獣毛繊維の鑑別・混用率試験/機器分析がJIS化/ペプチド分析法で高精度に
2023年02月07日 (火曜日)
カシミヤなど獣毛繊維の鑑別・混用率試験法として、このほど獣毛ペプチド分析法による化学分析機器を使った試験方法が日本産業規格(JIS)として発効した。機器を使用することで従来の顕微鏡法では難しかった高精度の獣毛鑑別が可能になる。今回のJIS化で、獣毛ペプチド分析法による混用率試験方法が家庭用品品質表示法の根拠となる試験方法になることが期待される。
このほど発効したのは、獣毛ペプチド分析法による獣毛繊維混用率試験方法「JIS L1030―3―1 繊維製品の混用率試験方法―第3―1部:獣毛の繊維の機器分析―MALDI―TOFMSによる混用率試験」。
獣毛ペプチド分析法は、獣毛の構成成分の90%を占めるケラチンタンパク質のアミノ酸配列が動物ごとに異なることに着目している。タンパク質を断片化させたもの(ペプチド)を測定機器で分析することで獣毛種を鑑別する。
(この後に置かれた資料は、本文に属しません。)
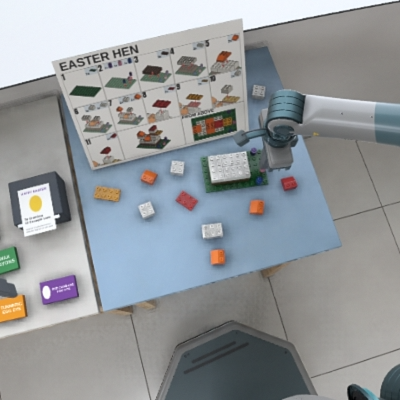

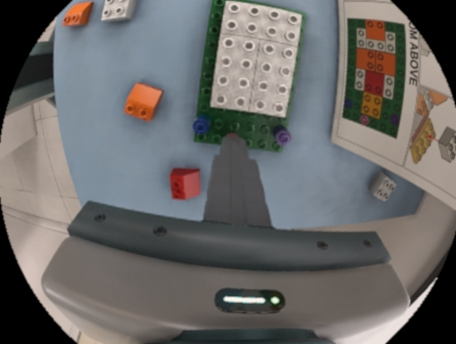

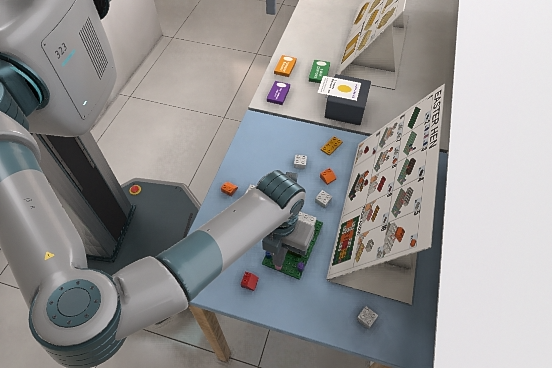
試験装置には、マトリックス支援レーザー脱離イオン飛行時間質量分析計(MALDI―TOFMS)を使用する。
この装置はイオン化したペプチドを真空中で飛行させる。この際に質量電荷比が小さいものから順に検出器に到達し、この時間差からペプチドの分子量を測定する。動物ごとに特異的な分子量ピークが出現するため、これを基に動物種を判別し、ピークの比率から混用率を算出することができる。
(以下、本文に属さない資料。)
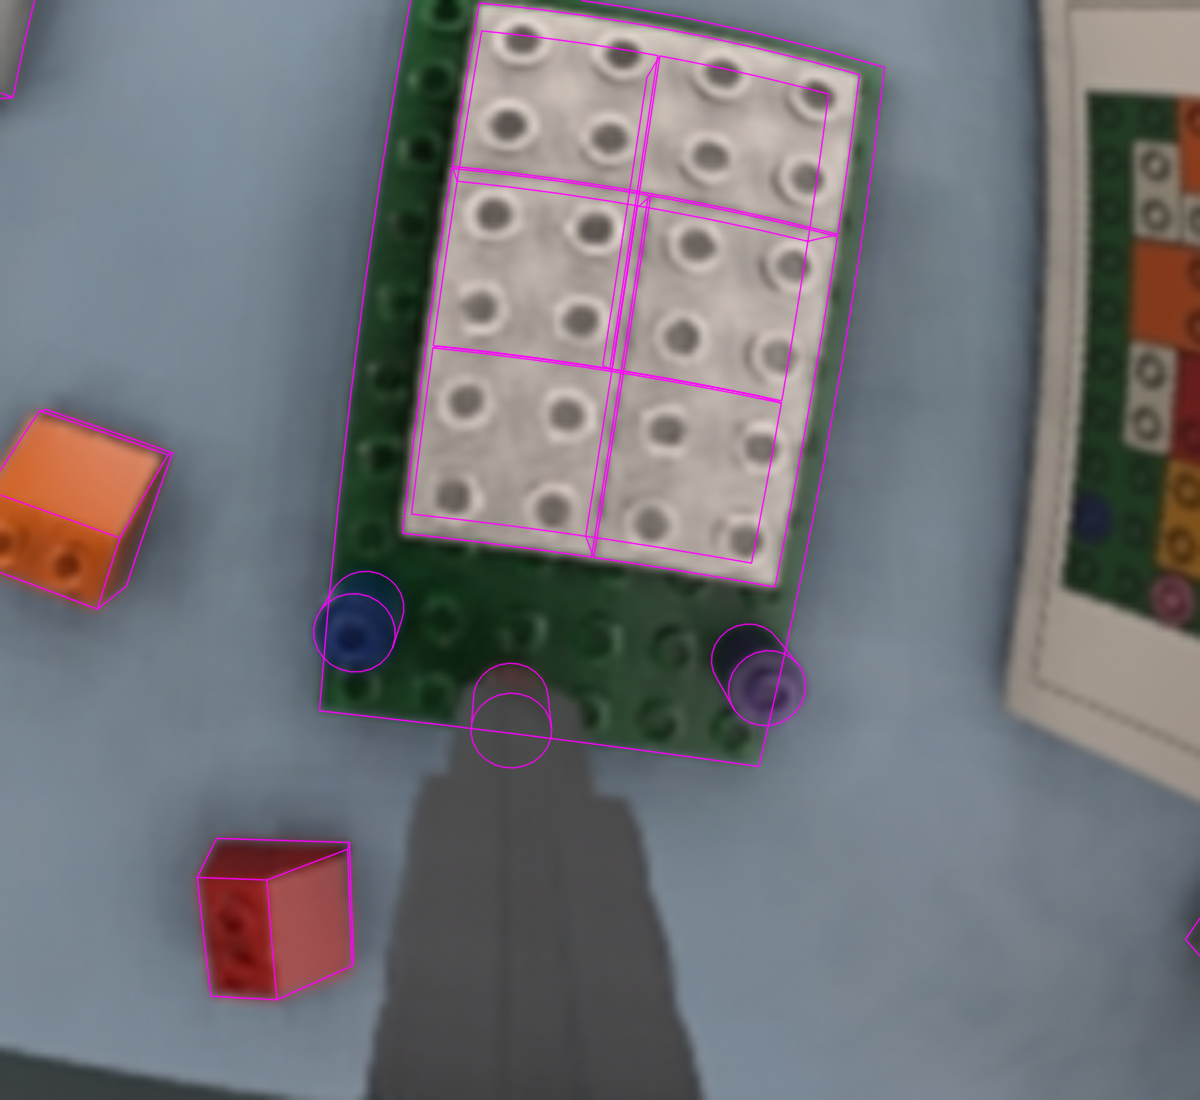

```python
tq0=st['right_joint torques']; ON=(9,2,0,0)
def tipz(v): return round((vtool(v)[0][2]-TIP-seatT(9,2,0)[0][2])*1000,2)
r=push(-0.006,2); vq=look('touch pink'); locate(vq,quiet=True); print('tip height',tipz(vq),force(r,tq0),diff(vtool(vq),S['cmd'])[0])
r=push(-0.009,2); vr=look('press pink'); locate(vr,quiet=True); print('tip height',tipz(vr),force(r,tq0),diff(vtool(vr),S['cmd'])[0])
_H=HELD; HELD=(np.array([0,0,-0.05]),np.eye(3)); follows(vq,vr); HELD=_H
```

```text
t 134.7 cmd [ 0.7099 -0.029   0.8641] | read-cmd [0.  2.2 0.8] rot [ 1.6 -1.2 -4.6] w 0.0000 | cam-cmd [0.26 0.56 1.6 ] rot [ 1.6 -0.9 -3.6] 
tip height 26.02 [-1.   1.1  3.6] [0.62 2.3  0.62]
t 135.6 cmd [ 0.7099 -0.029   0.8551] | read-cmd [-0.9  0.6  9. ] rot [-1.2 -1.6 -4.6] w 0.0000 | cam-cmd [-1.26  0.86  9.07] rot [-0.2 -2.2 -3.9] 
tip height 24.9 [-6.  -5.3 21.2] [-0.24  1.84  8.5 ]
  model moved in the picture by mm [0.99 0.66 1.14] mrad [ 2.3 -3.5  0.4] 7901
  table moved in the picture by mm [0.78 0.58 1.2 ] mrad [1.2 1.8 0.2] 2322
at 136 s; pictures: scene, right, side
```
ウールやカシミヤなど獣毛繊維の鑑別は、顕微鏡で繊維を観察し、獣毛表面のスケール形状や太さを基に目視で判別する顕微鏡法が一般的。ただ、熟練した技術が必要であり、判別できる獣毛種にも限りがある。カシミヤとヤクのように形状が極めて似ているものや、加工や染色の影響を受けると判別が難しい。
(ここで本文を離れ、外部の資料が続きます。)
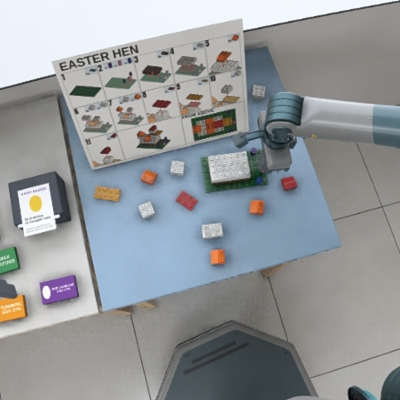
獣毛繊維の鑑別の難しさが、カシミヤの混用率偽装事件などを生む背景にある。このため客観的で化学的な方法で獣毛種を鑑別し、混用率を算出できる試験方法が求められ、獣毛ペプチド分析法が開発された。2018年には国際標準規格(ISO)に採用され「ISO20418―2」が発効した。これを基に今回のJISが策定された。
現在、ボーケン品質評価機構がJISに対応したMALDI―TOFMSによる獣毛鑑別・混用率試験を実施している。同機構では今回のJIS化を契機に、家庭用品品質表示法の根拠となる試験方法とするように関係各所に働き掛けを進める。